For the full year 2025, the Benton Harbor–based company reported net sales of $15.52 billion, down 6.5% from $16.61 billion in 2024. Organic net sales were nearly flat, slipping 0.3%, indicating underlying demand remained subdued across key markets.

“This quarter, Whirlpool missed Wall Street’s estimates and reported a rather uninspiring 0.9% year-on-year revenue decline, generating $4.10 billion of revenue,” the analysis from Yahoo! Finance observed.

According to the company’s earnings report, profitability improved on a GAAP basis, with Whirlpool posting a full-year net earnings margin of 2.2% and earnings per diluted share of $5.66, compared with a net loss the prior year. However, on an ongoing, or non-GAAP, basis, performance weakened. Ongoing EBIT fell to $729 million from $887 million in 2024, and ongoing EBIT margin narrowed to 4.7% from 5.3%. Ongoing earnings per diluted share dropped to $6.23 from $12.21, a nearly 50% decline.

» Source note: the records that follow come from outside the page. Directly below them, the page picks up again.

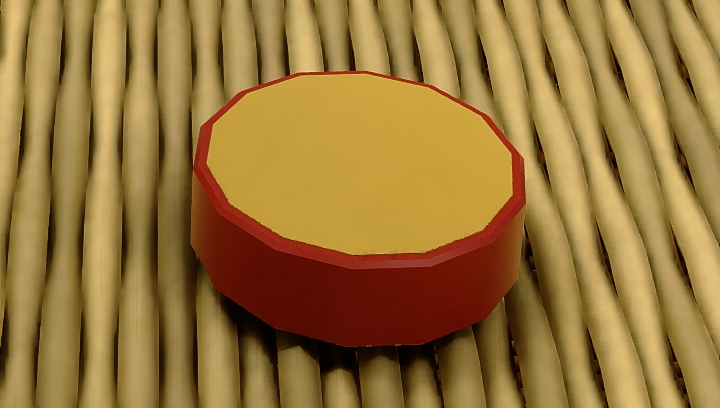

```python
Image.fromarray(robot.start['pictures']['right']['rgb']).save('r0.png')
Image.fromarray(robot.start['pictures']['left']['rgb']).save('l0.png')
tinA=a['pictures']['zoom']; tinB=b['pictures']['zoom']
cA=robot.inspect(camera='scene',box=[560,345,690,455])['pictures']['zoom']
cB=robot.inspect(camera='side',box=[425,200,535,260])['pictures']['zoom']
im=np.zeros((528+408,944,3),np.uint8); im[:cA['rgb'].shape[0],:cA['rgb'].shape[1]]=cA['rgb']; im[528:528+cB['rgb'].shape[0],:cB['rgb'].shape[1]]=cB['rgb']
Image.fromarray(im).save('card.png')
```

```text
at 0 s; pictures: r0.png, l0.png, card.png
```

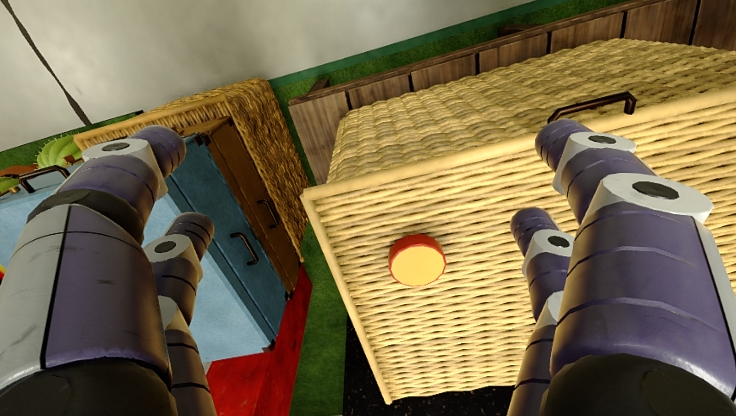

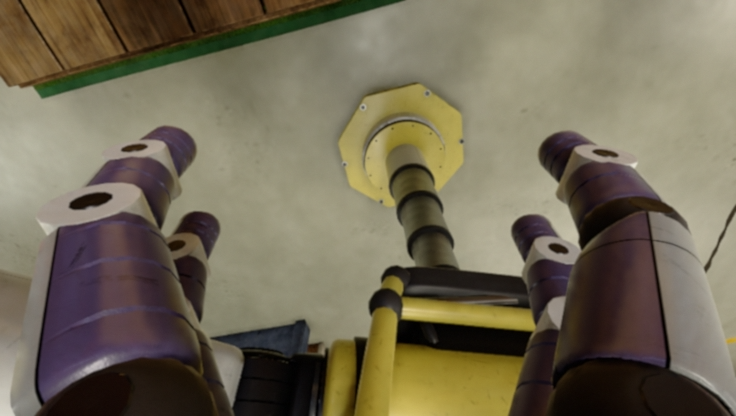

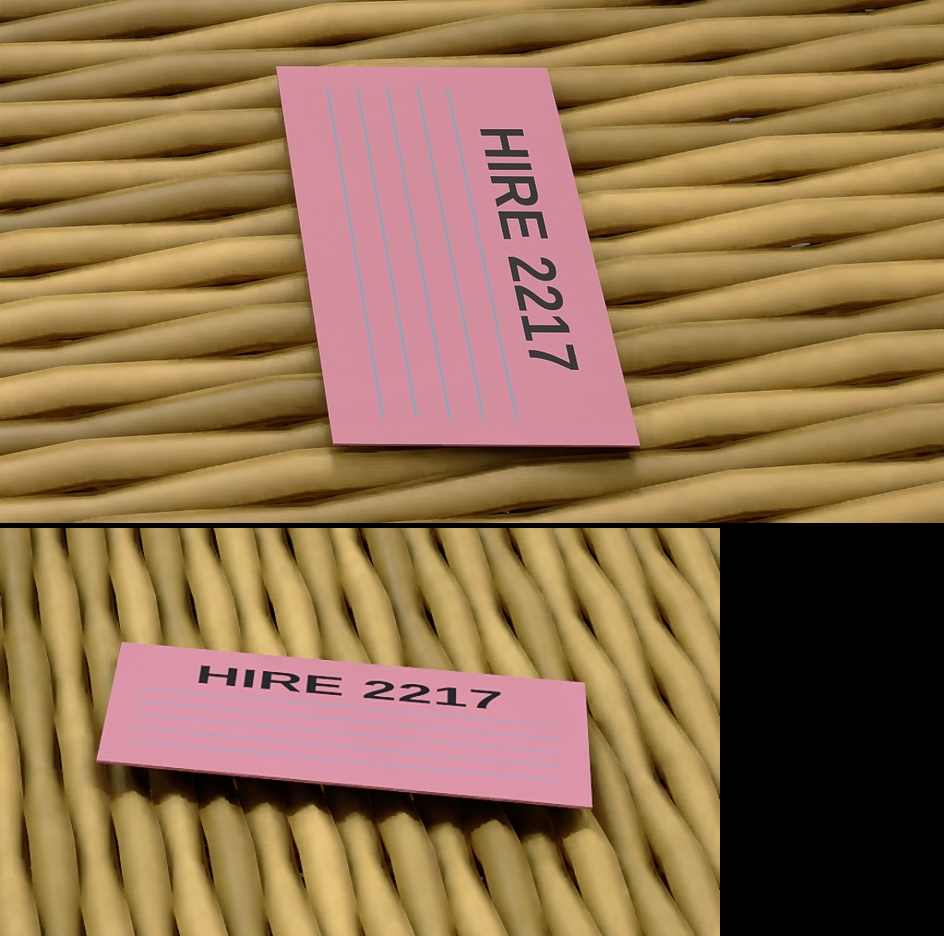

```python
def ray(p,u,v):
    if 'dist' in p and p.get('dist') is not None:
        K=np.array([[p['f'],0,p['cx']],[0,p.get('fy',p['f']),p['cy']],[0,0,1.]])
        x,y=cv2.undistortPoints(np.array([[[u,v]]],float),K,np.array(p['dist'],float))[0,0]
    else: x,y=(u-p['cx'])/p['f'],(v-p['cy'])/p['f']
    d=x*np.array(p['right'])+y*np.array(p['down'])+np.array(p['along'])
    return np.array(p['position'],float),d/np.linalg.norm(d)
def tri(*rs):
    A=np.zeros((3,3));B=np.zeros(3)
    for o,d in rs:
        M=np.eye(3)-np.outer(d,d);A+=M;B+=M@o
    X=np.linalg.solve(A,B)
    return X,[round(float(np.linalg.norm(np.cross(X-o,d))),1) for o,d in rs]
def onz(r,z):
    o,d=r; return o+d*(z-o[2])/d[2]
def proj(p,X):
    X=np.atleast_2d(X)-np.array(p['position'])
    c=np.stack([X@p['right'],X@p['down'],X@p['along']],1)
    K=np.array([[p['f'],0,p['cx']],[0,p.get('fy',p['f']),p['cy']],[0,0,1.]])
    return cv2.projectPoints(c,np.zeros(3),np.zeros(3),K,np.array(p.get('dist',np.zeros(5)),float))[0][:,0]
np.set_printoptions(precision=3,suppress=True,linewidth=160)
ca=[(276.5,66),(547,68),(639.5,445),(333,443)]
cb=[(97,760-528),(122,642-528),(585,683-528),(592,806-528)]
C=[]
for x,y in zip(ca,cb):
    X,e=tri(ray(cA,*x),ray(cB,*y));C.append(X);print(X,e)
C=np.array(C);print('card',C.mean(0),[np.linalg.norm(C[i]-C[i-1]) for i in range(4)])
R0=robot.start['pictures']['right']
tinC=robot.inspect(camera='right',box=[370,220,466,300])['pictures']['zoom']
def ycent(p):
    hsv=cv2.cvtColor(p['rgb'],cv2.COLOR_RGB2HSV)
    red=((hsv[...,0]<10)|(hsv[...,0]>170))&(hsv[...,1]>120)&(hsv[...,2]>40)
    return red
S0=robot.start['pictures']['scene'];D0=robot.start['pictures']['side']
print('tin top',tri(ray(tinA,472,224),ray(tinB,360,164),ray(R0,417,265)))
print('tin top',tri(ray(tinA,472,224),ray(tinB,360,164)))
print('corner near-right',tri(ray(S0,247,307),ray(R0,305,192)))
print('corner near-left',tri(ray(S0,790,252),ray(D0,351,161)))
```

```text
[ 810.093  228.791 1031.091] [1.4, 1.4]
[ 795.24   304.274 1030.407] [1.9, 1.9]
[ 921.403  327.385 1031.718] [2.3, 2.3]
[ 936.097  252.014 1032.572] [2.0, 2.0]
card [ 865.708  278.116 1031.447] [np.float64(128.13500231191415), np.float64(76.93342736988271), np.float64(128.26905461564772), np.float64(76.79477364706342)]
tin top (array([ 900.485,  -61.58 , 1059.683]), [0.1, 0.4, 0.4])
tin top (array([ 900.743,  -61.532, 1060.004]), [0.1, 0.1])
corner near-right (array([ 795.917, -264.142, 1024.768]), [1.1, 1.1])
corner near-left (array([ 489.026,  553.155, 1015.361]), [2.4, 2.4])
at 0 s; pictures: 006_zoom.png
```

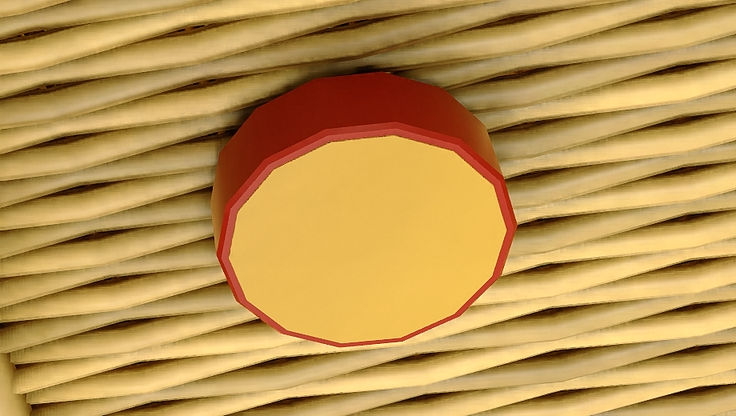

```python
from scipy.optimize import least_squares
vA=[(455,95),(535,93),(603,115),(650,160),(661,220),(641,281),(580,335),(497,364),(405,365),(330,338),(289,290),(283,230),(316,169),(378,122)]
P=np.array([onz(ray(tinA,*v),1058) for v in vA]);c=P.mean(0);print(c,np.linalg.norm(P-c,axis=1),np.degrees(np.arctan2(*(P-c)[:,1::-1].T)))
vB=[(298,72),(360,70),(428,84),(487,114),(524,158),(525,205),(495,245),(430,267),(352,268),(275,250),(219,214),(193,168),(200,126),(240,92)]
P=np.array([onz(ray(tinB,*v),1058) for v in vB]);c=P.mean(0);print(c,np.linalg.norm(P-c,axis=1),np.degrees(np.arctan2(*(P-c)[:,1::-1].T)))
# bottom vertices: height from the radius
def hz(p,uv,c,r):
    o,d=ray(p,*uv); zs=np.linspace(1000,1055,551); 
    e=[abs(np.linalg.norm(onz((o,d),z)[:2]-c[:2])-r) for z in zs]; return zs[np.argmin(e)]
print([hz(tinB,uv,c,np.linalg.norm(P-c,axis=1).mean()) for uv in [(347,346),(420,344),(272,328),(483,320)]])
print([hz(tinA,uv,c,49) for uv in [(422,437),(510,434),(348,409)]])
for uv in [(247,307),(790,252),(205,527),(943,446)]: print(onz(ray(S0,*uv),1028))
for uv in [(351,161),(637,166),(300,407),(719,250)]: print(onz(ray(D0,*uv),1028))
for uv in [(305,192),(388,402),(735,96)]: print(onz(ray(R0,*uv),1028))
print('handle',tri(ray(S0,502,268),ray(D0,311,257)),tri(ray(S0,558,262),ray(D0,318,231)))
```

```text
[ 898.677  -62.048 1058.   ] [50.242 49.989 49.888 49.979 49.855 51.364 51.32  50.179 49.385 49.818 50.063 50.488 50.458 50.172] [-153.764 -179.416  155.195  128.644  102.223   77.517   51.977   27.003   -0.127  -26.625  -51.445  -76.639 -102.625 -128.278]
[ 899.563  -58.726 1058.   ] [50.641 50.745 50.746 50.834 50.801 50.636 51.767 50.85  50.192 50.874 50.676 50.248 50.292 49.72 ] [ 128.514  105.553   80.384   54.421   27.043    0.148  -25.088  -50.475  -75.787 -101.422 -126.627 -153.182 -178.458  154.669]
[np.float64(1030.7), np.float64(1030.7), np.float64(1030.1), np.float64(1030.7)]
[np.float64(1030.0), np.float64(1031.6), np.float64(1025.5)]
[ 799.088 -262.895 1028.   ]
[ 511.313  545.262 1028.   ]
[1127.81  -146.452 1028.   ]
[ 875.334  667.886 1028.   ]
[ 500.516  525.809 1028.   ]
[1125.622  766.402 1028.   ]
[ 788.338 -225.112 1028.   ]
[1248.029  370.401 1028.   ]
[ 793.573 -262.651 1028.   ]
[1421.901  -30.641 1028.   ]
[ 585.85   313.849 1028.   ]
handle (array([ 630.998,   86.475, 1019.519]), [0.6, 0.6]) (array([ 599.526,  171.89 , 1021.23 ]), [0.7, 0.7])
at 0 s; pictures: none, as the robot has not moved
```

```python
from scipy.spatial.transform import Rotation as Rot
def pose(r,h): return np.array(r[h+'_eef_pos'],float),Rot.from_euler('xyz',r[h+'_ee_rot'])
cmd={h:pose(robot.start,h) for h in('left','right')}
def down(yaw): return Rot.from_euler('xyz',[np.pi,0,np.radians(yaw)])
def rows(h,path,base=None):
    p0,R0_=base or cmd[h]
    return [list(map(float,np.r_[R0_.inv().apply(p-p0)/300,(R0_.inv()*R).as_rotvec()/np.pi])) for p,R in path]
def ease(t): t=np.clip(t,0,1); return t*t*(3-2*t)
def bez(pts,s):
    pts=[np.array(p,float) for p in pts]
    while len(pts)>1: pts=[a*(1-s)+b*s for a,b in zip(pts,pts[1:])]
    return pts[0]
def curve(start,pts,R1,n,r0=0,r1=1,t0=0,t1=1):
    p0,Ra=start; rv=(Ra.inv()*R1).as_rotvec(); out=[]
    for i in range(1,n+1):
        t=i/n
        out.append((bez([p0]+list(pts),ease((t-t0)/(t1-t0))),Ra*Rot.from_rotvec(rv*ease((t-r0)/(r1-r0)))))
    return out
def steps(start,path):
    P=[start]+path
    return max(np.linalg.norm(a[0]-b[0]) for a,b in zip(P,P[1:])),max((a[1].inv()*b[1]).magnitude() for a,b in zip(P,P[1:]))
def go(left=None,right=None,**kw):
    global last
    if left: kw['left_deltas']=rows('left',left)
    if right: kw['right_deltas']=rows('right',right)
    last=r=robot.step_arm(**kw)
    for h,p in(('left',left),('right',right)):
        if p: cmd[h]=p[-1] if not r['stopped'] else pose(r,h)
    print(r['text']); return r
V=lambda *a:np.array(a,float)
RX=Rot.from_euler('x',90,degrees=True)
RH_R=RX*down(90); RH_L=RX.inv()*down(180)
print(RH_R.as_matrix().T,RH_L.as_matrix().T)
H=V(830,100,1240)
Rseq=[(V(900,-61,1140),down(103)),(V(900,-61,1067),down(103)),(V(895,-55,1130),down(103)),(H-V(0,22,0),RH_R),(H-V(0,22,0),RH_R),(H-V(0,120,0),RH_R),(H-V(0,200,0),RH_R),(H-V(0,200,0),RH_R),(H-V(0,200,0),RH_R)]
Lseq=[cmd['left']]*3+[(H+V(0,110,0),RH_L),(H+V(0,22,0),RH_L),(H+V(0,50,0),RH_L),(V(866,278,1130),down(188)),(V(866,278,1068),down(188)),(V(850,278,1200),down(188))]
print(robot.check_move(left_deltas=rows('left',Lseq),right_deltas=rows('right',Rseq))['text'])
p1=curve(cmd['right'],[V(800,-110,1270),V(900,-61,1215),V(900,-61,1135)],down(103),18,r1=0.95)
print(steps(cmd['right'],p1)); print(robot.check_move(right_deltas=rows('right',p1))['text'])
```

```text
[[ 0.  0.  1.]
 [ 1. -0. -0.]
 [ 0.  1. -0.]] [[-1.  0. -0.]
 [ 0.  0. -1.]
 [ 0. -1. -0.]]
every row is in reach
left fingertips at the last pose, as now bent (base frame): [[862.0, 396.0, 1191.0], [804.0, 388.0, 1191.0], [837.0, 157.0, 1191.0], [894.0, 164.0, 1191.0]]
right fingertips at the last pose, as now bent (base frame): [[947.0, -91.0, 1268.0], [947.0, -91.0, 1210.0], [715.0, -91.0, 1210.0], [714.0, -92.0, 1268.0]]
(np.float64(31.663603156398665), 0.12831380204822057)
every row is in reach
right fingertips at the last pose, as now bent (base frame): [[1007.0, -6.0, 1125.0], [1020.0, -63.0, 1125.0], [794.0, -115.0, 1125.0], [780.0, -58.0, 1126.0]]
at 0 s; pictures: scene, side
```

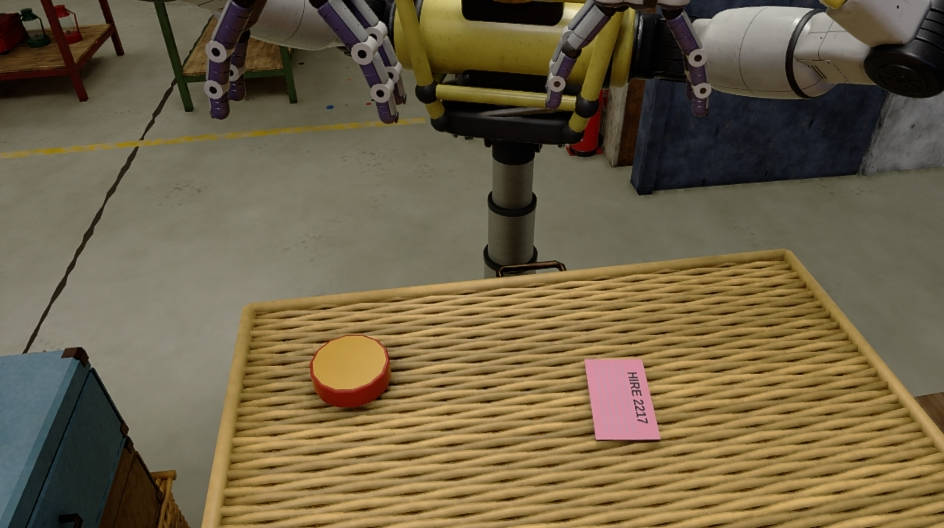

Fourth-quarter results reflected similar pressures. Net sales edged down 0.9% to $4.10 billion. Ongoing EBIT for the quarter fell 45.6% year over year to $135 million, with margin declining to 3.3% from 6.0%. Ongoing earnings per diluted share dropped to $1.10 from $4.57.

The company’s earnings missed analyst expectations including those surveyed by Zacks Investment Research and FactSet. Analysts from each expected better fourth quarter earnings per share of $1.54 and 1.65, respectively.

The company cited a challenging macroeconomic environment, including the effects of tariffs and a promotional environment that has not yet fully adjusted to higher costs. Whirlpool said it executed $200 million in structural cost reductions during 2025 to help offset those pressures, but margins, particularly in its largest segment, remained under strain.

The equity analyst team at Simply Wall Street recently noted the company’s lackluster performance and credit rating downgrade to BB by S&P brings the company under a “brighter spotlight” and likely to suffer additional volatility.

“The key questions now are how Whirlpool addresses leverage, margins and tariff exposure, and how that may influence future credit decisions. The BB rating and the public focus on its debt profile mean that any balance sheet moves, refinancing steps or shifts in operating performance are likely to draw sharper market reactions,” the analyst wrote.

Regional Performance

In major domestic appliances in North America, fourth-quarter sales declined 0.9% to $2.57 billion. Segment EBIT margin fell sharply to 2.8% from 6.7% a year earlier, as volume declines and price and mix pressures, especially in Canada, weighed on results.

In Latin America, net sales rose 0.8% to $927 million in the quarter, but the company said excluding currency, sales declined due to lower volumes. EBIT margin slipped to 6.4% from 7.6%, affected by macroeconomic conditions in Argentina and intense competition in Brazil, partially offset by a tax reserve release.

Small domestic appliances globally was a relative bright spot, with sales up 10.3% to $423 million and EBIT margin improving to 13.8%, driven by price and mix and growth in direct-to-consumer channels.

Cash flow also deteriorated. Cash provided by operating activities fell to $467 million in 2025 from $835 million in 2024, while free cash flow dropped to $78 million from $385 million. The company said working capital demands tied to a record level of product refreshes and operational shifts related to tariffs contributed to the decline.

During the year, Whirlpool reduced its ownership stake in Whirlpool of India to about 40% and used the proceeds to reduce debt, part of a broader focus on strengthening its balance sheet.

The Company’s Outlook

Looking ahead, Whirlpool is projecting improved performance in 2026, including higher margins, stronger cash flow and about $400 million in debt reduction. The company’s outlook calls for GAAP earnings per diluted share of about $6.25 and ongoing earnings per diluted share of about $7.00, along with free cash flow of $400 million to $500 million, as it works to recover from the cost, demand and competitive pressures that weighed on results in 2025.

Whirlpool Corporation stock closed Wednesday afternoon at $80.90, down 2.60 per share and significantly below its 52-week high of 133.45 per share.